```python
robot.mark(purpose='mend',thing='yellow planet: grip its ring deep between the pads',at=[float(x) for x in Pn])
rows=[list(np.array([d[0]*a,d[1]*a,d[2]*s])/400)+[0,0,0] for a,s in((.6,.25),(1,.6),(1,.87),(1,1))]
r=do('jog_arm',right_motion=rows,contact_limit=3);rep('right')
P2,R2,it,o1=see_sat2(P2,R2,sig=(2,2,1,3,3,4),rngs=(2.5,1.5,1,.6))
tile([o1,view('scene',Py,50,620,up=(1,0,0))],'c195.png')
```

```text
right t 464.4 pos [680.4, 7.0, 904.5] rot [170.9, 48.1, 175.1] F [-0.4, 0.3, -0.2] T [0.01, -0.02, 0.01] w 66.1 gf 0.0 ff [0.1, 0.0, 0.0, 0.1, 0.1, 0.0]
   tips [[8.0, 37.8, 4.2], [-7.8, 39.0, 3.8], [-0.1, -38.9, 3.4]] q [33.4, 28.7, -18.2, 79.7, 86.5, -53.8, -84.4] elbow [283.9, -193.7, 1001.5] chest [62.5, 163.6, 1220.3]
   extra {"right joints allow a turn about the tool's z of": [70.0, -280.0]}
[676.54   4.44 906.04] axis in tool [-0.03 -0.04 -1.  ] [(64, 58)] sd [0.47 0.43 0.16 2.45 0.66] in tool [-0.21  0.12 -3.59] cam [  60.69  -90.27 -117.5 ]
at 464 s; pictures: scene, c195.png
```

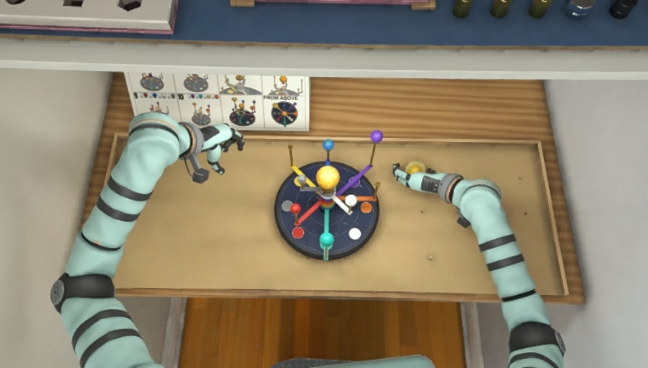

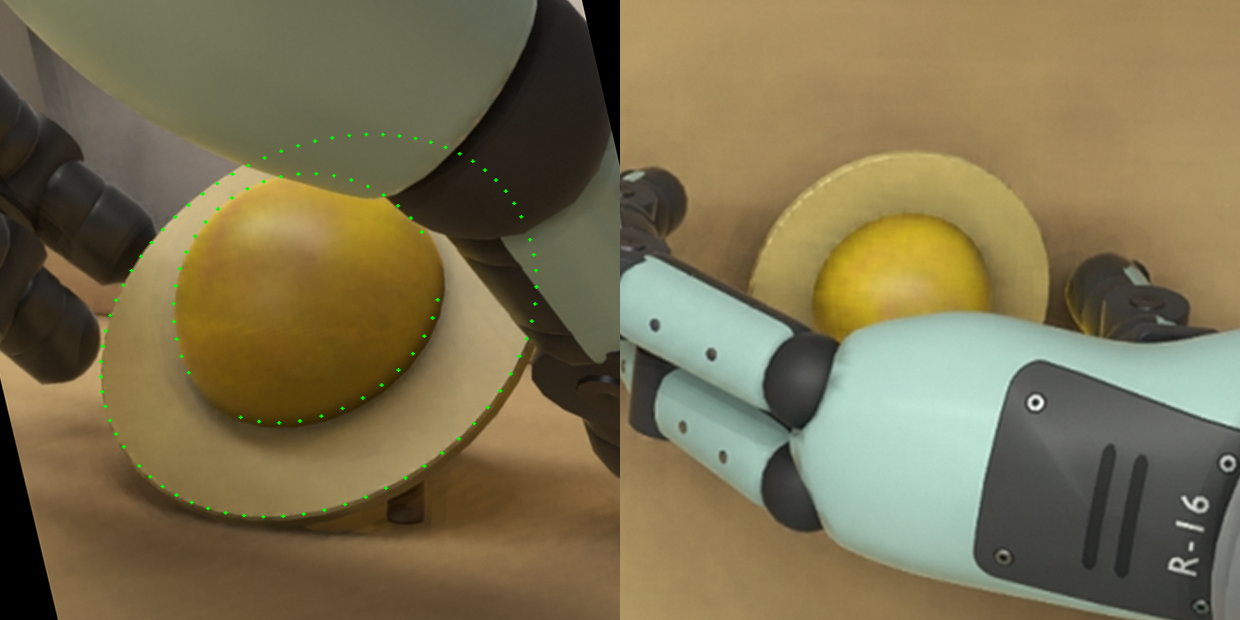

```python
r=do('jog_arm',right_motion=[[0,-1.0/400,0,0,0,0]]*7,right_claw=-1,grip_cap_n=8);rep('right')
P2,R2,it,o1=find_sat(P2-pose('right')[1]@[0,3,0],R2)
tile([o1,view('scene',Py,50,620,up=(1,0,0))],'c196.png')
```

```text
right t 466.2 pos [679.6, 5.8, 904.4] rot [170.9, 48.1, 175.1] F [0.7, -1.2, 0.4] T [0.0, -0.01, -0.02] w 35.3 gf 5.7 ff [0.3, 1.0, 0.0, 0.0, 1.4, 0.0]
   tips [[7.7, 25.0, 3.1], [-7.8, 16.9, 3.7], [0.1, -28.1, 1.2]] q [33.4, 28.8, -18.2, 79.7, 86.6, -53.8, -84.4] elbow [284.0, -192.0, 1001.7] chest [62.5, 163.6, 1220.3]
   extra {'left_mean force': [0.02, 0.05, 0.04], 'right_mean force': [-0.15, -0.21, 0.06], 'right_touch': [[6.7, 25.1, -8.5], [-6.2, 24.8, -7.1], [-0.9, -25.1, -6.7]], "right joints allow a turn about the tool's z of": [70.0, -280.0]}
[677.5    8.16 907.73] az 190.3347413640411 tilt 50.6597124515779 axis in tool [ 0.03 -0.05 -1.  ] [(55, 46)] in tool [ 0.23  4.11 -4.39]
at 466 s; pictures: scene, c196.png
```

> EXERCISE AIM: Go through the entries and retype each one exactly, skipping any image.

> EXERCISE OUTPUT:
```python
robot.mark(purpose='mend',thing='yellow planet: grip its ring deep between the pads',at=[float(x) for x in Pn])
rows=[list(np.array([d[0]*a,d[1]*a,d[2]*s])/400)+[0,0,0] for a,s in((.6,.25),(1,.6),(1,.87),(1,1))]
r=do('jog_arm',right_motion=rows,contact_limit=3);rep('right')
P2,R2,it,o1=see_sat2(P2,R2,sig=(2,2,1,3,3,4),rngs=(2.5,1.5,1,.6))
tile([o1,view('scene',Py,50,620,up=(1,0,0))],'c195.png')
```

```text
right t 464.4 pos [680.4, 7.0, 904.5] rot [170.9, 48.1, 175.1] F [-0.4, 0.3, -0.2] T [0.01, -0.02, 0.01] w 66.1 gf 0.0 ff [0.1, 0.0, 0.0, 0.1, 0.1, 0.0]
   tips [[8.0, 37.8, 4.2], [-7.8, 39.0, 3.8], [-0.1, -38.9, 3.4]] q [33.4, 28.7, -18.2, 79.7, 86.5, -53.8, -84.4] elbow [283.9, -193.7, 1001.5] chest [62.5, 163.6, 1220.3]
   extra {"right joints allow a turn about the tool's z of": [70.0, -280.0]}
[676.54   4.44 906.04] axis in tool [-0.03 -0.04 -1.  ] [(64, 58)] sd [0.47 0.43 0.16 2.45 0.66] in tool [-0.21  0.12 -3.59] cam [  60.69  -90.27 -117.5 ]
at 464 s; pictures: scene, c195.png
```



```python
r=do('jog_arm',right_motion=[[0,-1.0/400,0,0,0,0]]*7,right_claw=-1,grip_cap_n=8);rep('right')
P2,R2,it,o1=find_sat(P2-pose('right')[1]@[0,3,0],R2)
tile([o1,view('scene',Py,50,620,up=(1,0,0))],'c196.png')
```

```text
right t 466.2 pos [679.6, 5.8, 904.4] rot [170.9, 48.1, 175.1] F [0.7, -1.2, 0.4] T [0.0, -0.01, -0.02] w 35.3 gf 5.7 ff [0.3, 1.0, 0.0, 0.0, 1.4, 0.0]
   tips [[7.7, 25.0, 3.1], [-7.8, 16.9, 3.7], [0.1, -28.1, 1.2]] q [33.4, 28.8, -18.2, 79.7, 86.6, -53.8, -84.4] elbow [284.0, -192.0, 1001.7] chest [62.5, 163.6, 1220.3]
   extra {'left_mean force': [0.02, 0.05, 0.04], 'right_mean force': [-0.15, -0.21, 0.06], 'right_touch': [[6.7, 25.1, -8.5], [-6.2, 24.8, -7.1], [-0.9, -25.1, -6.7]], "right joints allow a turn about the tool's z of": [70.0, -280.0]}
[677.5    8.16 907.73] az 190.3347413640411 tilt 50.6597124515779 axis in tool [ 0.03 -0.05 -1.  ] [(55, 46)] in tool [ 0.23  4.11 -4.39]
at 466 s; pictures: scene, c196.png
```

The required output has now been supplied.